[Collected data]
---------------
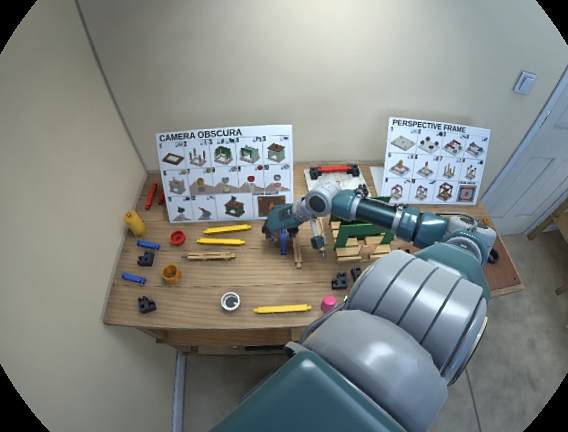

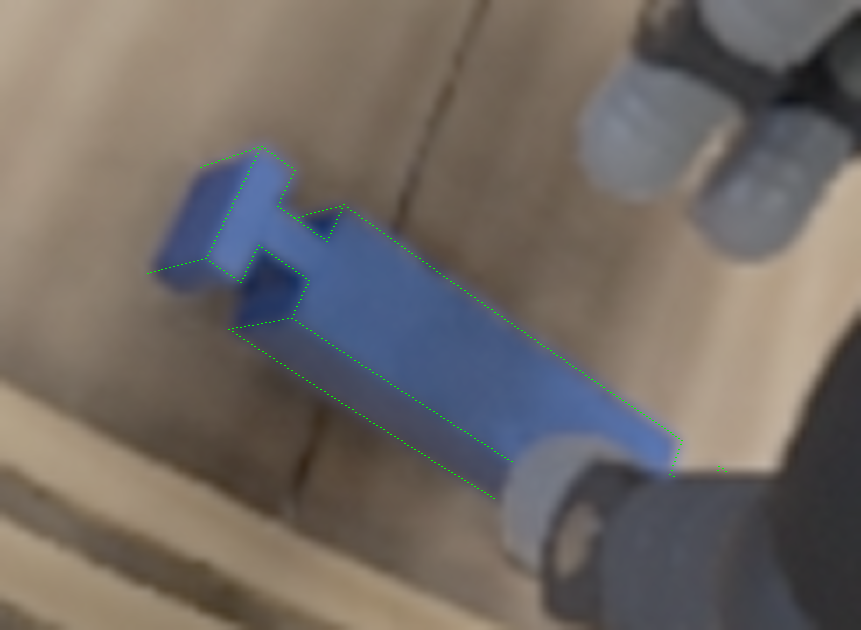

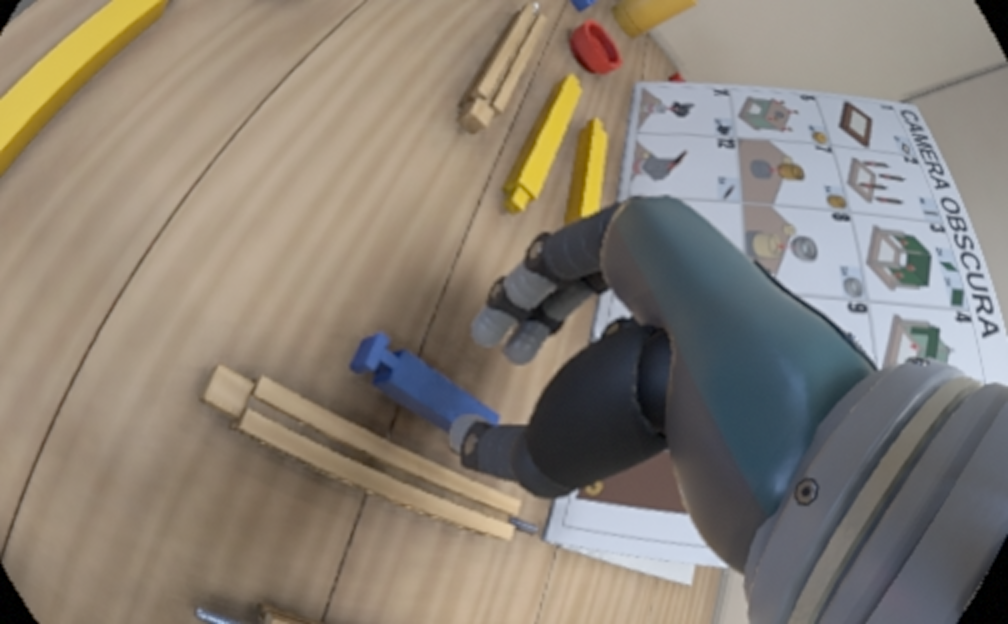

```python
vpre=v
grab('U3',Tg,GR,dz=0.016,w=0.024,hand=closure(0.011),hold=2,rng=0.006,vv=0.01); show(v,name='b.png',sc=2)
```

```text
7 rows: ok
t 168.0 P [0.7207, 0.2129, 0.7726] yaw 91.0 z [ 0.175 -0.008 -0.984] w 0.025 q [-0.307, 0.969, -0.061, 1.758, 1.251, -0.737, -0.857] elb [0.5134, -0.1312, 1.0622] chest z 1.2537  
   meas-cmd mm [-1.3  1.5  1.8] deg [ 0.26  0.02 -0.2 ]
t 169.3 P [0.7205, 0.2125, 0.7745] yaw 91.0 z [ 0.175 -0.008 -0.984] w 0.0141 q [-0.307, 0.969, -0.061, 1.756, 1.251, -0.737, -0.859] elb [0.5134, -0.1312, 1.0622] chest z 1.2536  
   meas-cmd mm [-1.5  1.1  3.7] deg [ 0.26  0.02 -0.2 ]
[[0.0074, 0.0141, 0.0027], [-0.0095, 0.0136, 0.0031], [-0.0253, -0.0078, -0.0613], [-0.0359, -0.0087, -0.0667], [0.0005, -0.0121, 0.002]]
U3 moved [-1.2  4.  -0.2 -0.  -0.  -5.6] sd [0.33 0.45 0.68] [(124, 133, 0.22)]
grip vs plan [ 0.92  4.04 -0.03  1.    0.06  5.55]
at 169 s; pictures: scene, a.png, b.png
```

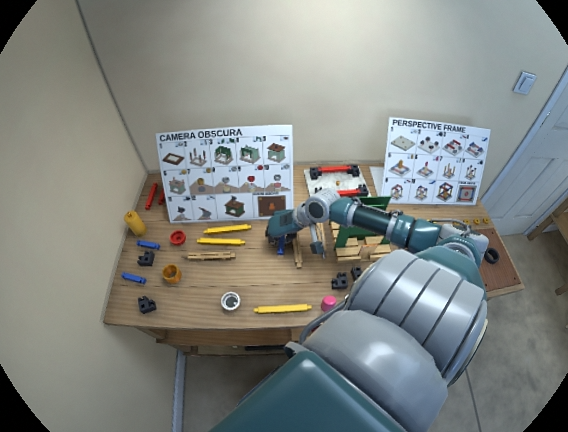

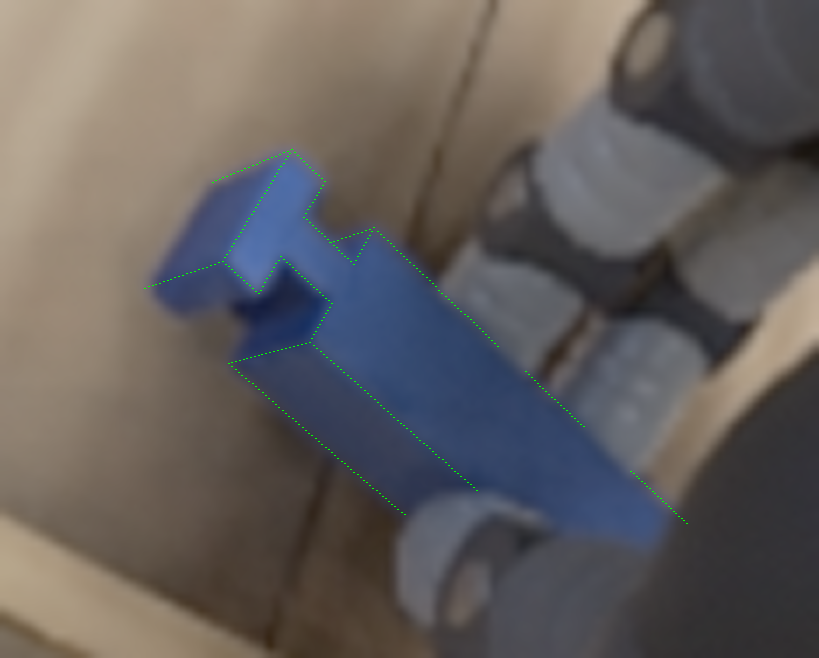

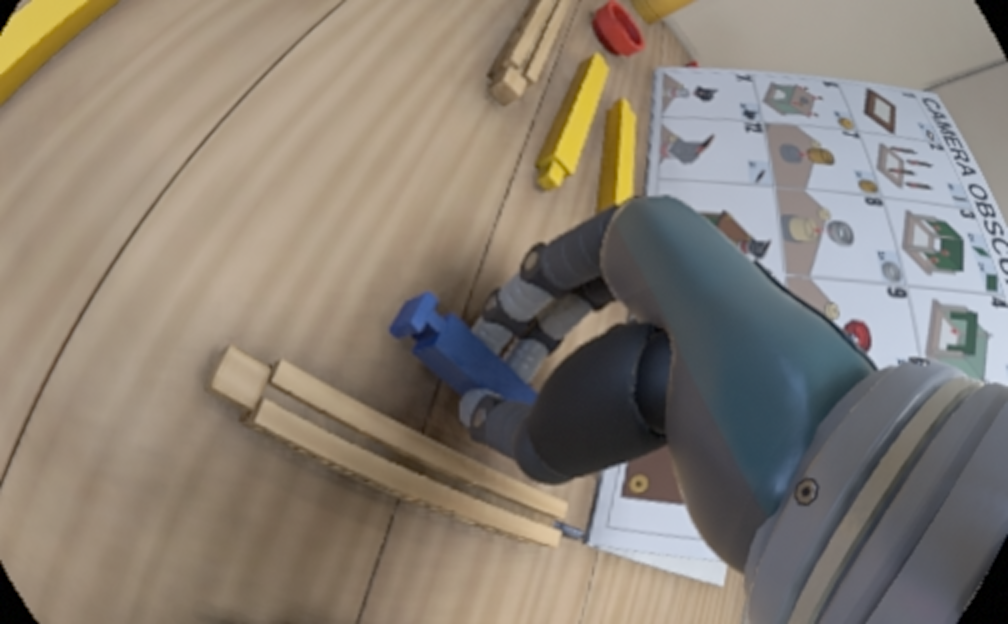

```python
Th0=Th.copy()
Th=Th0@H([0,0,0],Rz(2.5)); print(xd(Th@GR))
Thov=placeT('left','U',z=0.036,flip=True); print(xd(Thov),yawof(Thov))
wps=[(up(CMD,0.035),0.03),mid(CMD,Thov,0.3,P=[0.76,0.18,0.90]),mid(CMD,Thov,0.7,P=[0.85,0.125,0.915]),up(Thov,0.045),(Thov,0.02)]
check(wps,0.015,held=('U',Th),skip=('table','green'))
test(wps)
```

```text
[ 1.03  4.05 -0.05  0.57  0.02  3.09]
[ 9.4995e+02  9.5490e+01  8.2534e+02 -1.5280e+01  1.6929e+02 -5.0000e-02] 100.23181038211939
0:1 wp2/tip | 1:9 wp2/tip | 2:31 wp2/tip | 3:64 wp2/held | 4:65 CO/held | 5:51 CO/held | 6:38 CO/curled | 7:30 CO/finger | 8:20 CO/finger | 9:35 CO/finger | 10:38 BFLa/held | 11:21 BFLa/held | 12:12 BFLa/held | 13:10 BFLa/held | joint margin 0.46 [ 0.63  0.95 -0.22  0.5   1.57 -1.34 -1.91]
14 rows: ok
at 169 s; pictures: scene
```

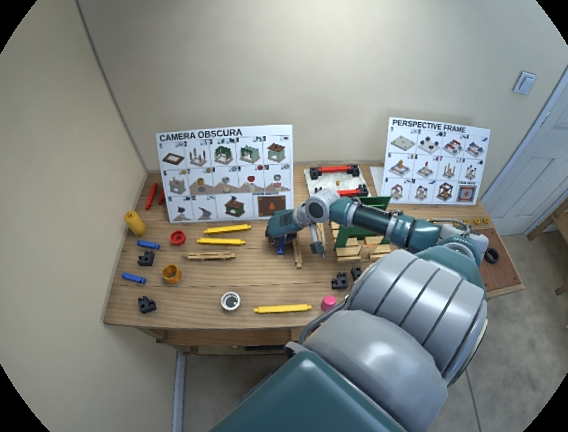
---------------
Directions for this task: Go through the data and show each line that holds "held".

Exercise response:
check(wps,0.015,held=('U',Th),skip=('table','green'))
0:1 wp2/tip | 1:9 wp2/tip | 2:31 wp2/tip | 3:64 wp2/held | 4:65 CO/held | 5:51 CO/held | 6:38 CO/curled | 7:30 CO/finger | 8:20 CO/finger | 9:35 CO/finger | 10:38 BFLa/held | 11:21 BFLa/held | 12:12 BFLa/held | 13:10 BFLa/held | joint margin 0.46 [ 0.63  0.95 -0.22  0.5   1.57 -1.34 -1.91]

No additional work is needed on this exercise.